Two major European regulators have separately called for cryptocurrency and ICO rules at the EU level.
Firstly, the European Banking Authority (EBA), a regulatory agency of the EU, has urged the European Commission to examine whether unified crypto rules are needed across the region.
In a report published Tuesday, the EBA said that crypto asset-related activities do not currently fall under existing EU financial laws and, as these activities are “highly risky,” appropriate rules need to be put in place to protect investors.
The EBA has, therefore, asked the commission to carry out a “comprehensive” analysis to determine what action may be required at the EU level.

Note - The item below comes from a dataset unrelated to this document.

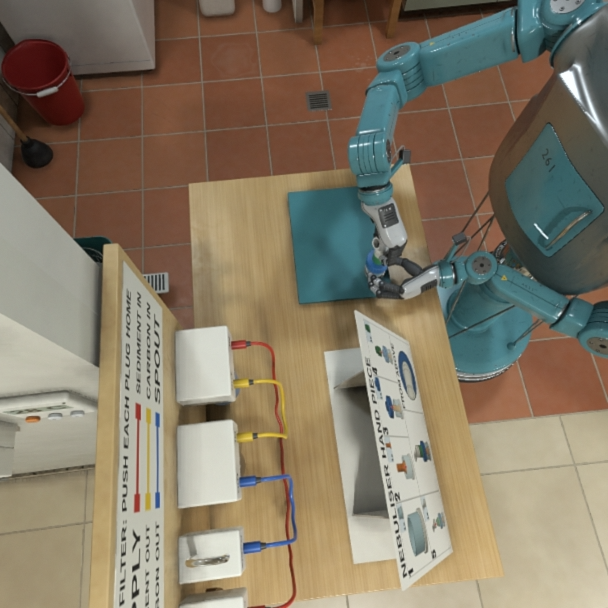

Adam Farkas, the EBA’s executive director, said in a statement:
“The EBA’s warnings to consumers and institutions on virtual currencies remain valid. The EBA calls on the European Commission to assess whether regulatory action is needed to achieve a common EU approach to crypto-assets. The EBA continues to monitor market developments from a prudential and consumer perspective.”
The EBA also advised the commission to take into account recommendations to be issued by the Financial Action Task Force (FATF), the global money-laundering watchdog, in June of this year.

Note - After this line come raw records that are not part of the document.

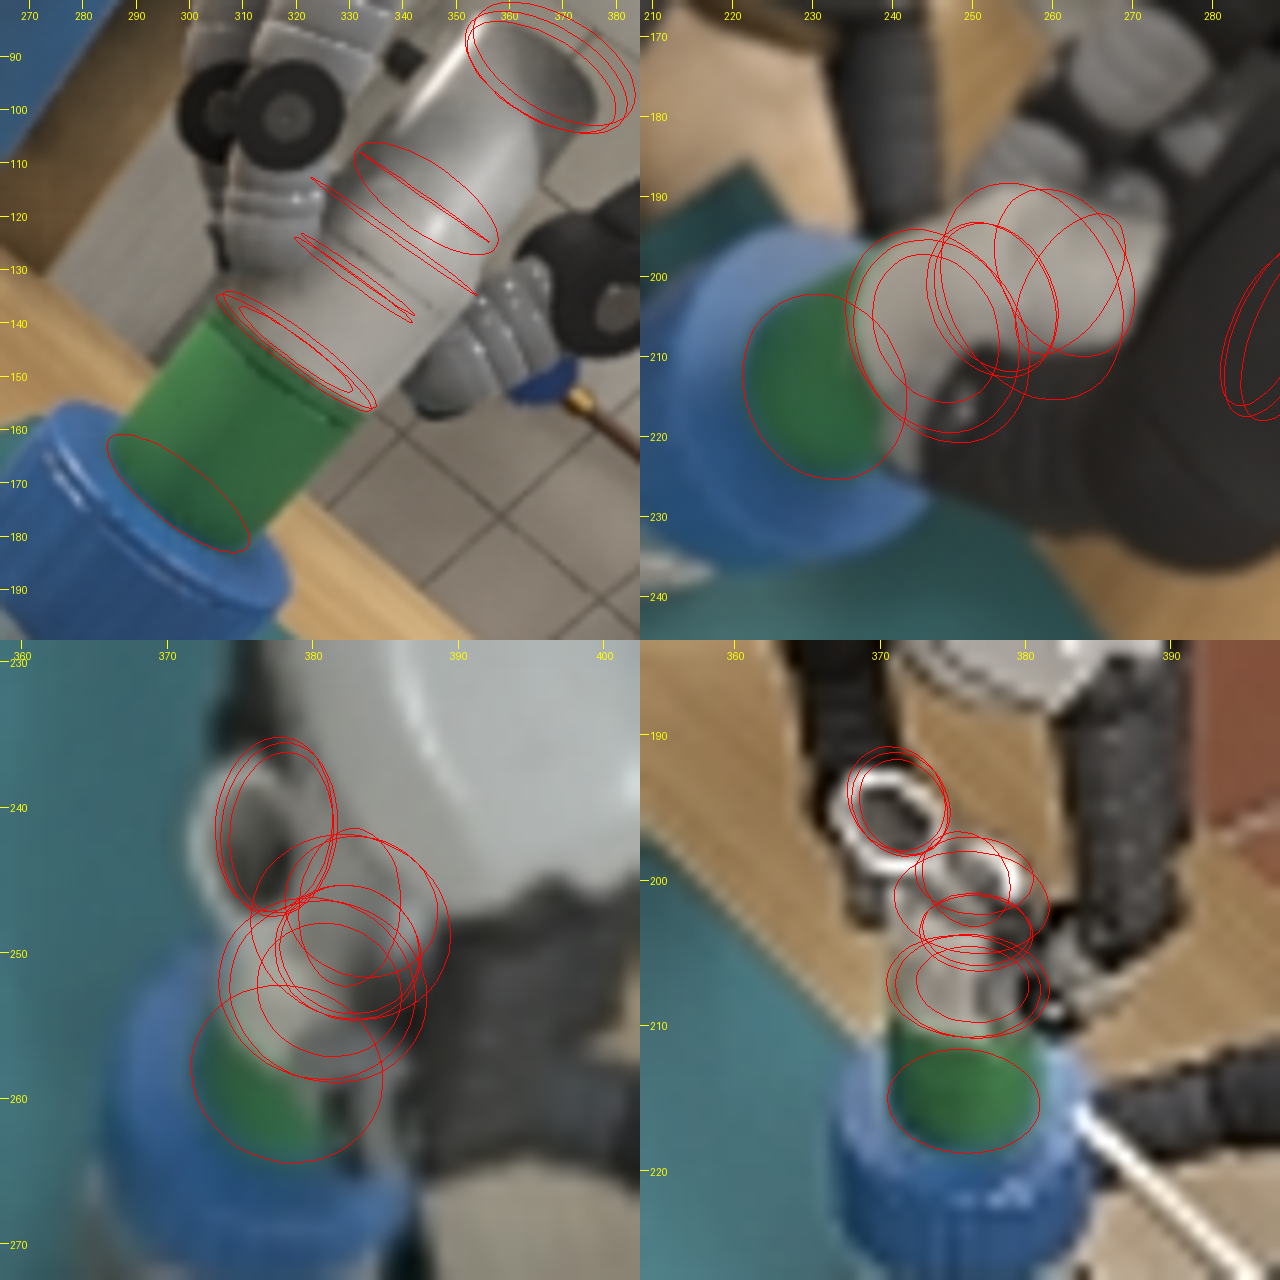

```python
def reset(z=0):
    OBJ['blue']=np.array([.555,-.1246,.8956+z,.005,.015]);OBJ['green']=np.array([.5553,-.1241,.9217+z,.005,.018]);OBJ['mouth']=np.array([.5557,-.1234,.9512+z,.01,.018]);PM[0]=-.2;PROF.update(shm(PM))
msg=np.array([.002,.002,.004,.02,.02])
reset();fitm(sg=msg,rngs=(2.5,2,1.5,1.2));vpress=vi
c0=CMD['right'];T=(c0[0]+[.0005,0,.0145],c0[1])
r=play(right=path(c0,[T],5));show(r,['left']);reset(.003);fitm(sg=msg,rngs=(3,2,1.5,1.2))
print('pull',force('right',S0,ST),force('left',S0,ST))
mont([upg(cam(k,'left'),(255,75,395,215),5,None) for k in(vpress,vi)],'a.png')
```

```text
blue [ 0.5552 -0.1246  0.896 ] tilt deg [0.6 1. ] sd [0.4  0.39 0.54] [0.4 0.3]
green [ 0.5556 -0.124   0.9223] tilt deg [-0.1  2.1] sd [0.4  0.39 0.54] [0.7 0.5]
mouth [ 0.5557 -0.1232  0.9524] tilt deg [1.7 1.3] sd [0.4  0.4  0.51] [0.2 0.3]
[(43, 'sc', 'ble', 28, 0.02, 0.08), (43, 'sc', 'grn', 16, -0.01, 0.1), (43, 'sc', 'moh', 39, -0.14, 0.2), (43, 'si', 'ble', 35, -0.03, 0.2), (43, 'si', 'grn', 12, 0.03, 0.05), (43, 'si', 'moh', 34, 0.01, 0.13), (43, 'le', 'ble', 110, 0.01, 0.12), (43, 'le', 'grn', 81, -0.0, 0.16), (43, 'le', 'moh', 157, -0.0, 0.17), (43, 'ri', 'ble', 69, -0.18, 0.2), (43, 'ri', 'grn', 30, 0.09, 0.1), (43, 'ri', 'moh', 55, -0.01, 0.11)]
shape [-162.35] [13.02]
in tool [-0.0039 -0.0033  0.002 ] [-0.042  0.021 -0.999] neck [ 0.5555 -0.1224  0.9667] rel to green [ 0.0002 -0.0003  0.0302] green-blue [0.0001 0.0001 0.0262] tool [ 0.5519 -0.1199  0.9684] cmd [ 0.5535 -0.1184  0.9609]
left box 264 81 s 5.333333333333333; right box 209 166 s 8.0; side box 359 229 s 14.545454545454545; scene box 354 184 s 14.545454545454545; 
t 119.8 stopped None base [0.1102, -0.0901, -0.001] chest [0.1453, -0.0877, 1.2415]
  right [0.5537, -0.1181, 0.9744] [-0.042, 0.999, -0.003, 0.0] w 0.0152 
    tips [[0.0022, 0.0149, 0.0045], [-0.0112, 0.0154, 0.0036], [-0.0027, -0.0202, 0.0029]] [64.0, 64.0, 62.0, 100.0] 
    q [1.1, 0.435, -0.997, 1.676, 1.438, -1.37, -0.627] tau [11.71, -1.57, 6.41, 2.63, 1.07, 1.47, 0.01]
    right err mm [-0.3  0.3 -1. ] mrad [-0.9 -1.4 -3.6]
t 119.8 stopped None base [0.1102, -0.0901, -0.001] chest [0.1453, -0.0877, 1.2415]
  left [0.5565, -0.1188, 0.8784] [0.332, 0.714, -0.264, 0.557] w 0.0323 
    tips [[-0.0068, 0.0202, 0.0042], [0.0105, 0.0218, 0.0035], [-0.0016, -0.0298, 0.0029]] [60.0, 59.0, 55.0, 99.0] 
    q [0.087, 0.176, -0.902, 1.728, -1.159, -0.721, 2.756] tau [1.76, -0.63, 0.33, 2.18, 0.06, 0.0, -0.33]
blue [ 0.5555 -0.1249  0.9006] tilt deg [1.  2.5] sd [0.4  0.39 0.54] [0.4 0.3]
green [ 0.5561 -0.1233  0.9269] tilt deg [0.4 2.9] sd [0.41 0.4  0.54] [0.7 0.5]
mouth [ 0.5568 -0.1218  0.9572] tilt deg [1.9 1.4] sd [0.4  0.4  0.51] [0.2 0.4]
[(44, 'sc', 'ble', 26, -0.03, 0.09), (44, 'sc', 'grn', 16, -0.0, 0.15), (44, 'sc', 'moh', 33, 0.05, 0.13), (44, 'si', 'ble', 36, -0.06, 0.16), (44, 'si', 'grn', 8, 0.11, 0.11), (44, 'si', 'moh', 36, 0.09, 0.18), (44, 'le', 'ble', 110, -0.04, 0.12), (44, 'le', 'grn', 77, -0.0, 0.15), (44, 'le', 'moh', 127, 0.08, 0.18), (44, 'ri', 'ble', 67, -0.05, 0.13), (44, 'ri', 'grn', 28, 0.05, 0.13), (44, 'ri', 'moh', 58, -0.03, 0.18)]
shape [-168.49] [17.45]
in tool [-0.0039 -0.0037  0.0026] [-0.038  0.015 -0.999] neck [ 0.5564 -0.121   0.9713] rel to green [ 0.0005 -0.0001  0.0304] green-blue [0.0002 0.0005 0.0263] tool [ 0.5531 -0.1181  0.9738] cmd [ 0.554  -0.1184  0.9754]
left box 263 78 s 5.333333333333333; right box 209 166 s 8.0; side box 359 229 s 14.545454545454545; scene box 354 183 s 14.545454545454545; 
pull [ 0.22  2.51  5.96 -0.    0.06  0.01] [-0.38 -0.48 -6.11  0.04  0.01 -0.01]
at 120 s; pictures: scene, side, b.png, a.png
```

The FATF is expected to issue guidance for international cryptocurrency regulation covering crypto exchanges, digital wallet providers and initial coin offerings (ICOs).
Meanwhile, throughout 2019, the EBA said it will take a number of steps to monitor the crypto sector, such as developing a common monitoring template for crypto activities, assessing business practices regarding advertisements in the industry, determining the treatment of banks’ holdings or exposures to crypto assets, and more.

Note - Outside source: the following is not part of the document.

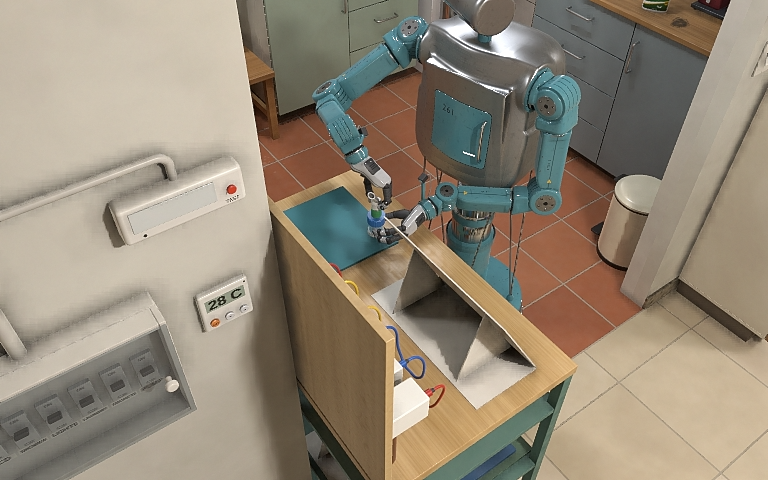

A second regulatory agency in the economic bloc, the European Securities and Markets Authority (ESMA), also published a report on crypto assets and ICOs today. It advises the EU’s Commission, Council and Parliament on the existing rules that could be applied to crypto assets and further sets out any regulatory gaps to consider for policymakers.
Notably, it says that some crypto assets could fall under the EU’s MiFID financial framework and be classed as financial instruments, although some adjustments may be required.
Steven Maijoor, ESMA chair, said:
“Our survey of NCAs highlighted that some crypto-assets may qualify as MiFID financial instruments, in which case the full set of EU financial rules would apply. However, because the existing rules were not designed with these instruments in mind, NCAs face challenges in interpreting the existing requirements and certain requirements are not adapted to the specific characteristics of crypto-assets.
Another category of cryptos would not fall under MiFID, but should still have to comply with anti-money laundering rules. Additionally, risk disclosure should also be enforced, to alert consumers to potential risks when investing in crypto assets, it said.
“In order to have a level playing field and to ensure adequate investor protection across the EU, we consider that the gaps and issues identified would best be addressed at the European level,” Maijoor concluded.